Compiling from source

  1. Probably docker is simplier, so just use it
  2. You need llvm libs, flex and bison
  3. Clone repo
  4. Run cmake & build
cd nyacc && mkdir build && cd build
cmake ..
make -j16
cd ..
  1. Run via Wrapper or True

Using docker

docker build . -t nyacc_compiler
docker run -it --mount src="$(pwd)",target=/pwd_dir,type=bind nyacc_compiler:latest

Now, compile any example with wrapper or manual compilation

Wrapper usage

./wrapper.sh [BUILD DIR] [INPUT FILE] [OUTPUT FILE]

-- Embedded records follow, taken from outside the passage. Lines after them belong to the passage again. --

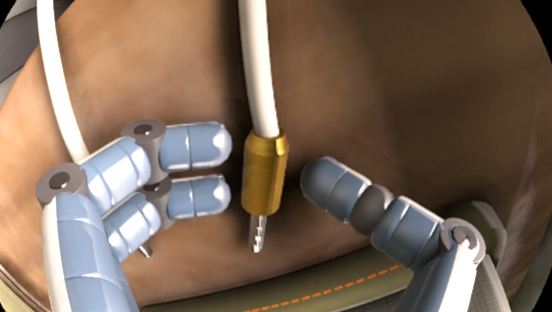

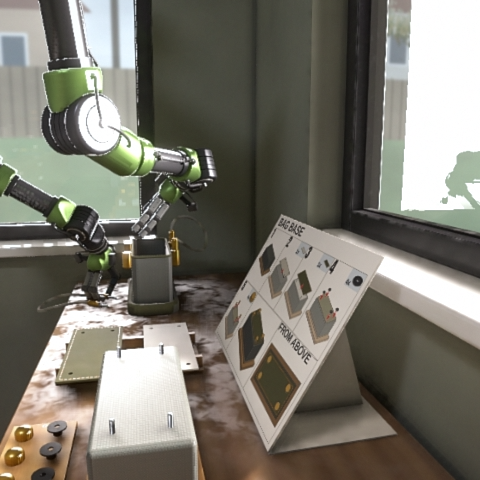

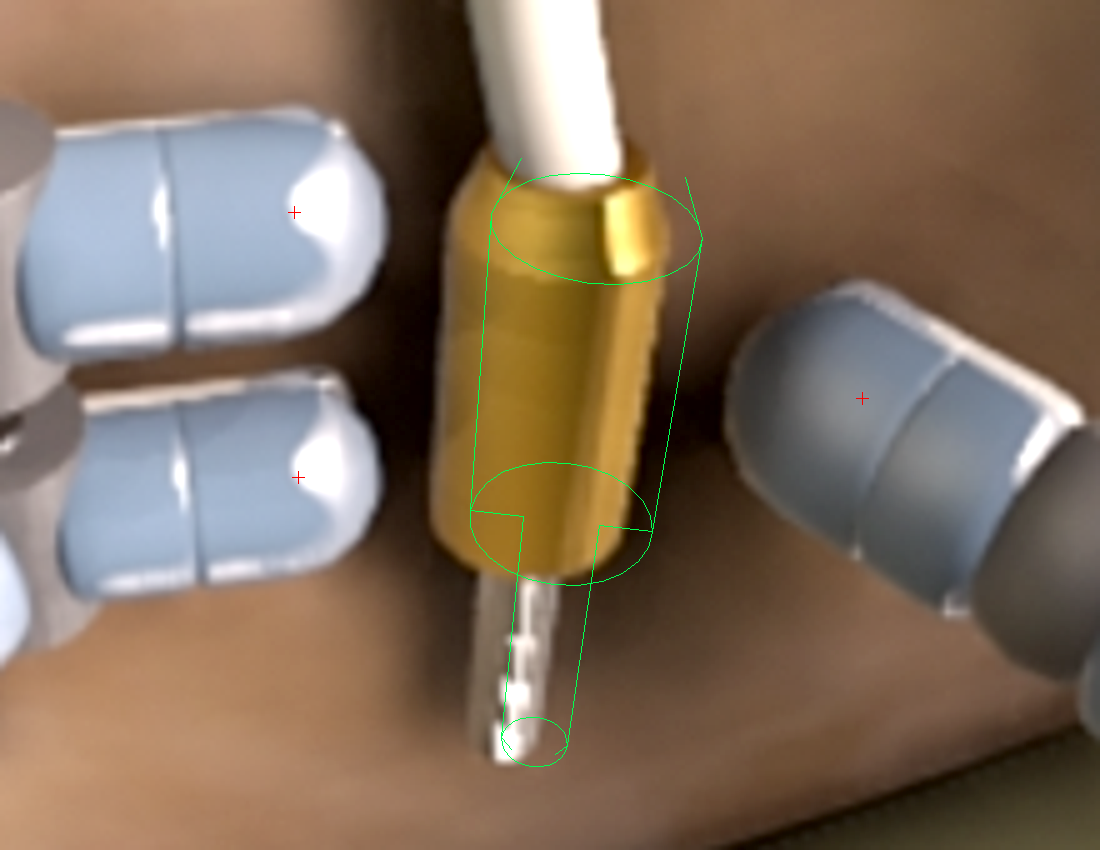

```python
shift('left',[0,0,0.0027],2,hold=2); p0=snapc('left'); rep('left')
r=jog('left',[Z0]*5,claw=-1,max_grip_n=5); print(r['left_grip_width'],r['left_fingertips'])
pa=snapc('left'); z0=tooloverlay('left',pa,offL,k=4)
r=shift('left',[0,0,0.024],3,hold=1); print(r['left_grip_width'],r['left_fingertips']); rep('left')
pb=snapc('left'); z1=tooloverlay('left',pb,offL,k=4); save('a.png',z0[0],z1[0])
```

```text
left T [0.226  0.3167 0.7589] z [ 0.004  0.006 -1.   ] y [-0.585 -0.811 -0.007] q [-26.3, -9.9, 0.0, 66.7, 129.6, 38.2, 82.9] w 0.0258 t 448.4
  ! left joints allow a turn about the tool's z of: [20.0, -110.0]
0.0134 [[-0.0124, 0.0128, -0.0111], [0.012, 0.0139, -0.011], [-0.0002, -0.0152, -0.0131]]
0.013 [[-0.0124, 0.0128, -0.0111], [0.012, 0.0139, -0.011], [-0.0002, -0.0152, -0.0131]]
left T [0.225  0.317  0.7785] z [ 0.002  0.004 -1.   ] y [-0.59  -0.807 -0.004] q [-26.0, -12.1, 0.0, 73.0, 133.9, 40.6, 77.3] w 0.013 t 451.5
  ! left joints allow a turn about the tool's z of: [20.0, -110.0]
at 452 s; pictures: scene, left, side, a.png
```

Where build dir is cmake build dir For example, to test readme example from repo directory, run

./wrapper.sh build examples/readme_example.nya ./example
./example

Manual usage

  1. Translate into IR with nyacc <input file> <output ir file>
  2. Then compile with clang++ <out ir file> libnyacclib.a (from cmake build dir)

Current possibilities

str in_s();
void println_s(str x);
str concat(str a, str b);
str format_i(str fmt, i64 v);

str format_line(i32 idx, str line) {
  str predicate = format_i("Idx {}: ", idx);
  return concat(predicate, line);
}

i64 main() {
  str hello = "Hello";
  hello = concat(hello, " ");
  str name = in_s();

  str outw = concat(concat(hello, name), " from Cutie Development Team :3");

  for (i32 i = 0; !(i >= 10); i = i - -1) {
    println_s(format_line(i + 1, outw));
  }

  return 0;
}

where top definitions is from nyacc's stdlib (it has way more functions, u can see [or add yours] in stdlib/)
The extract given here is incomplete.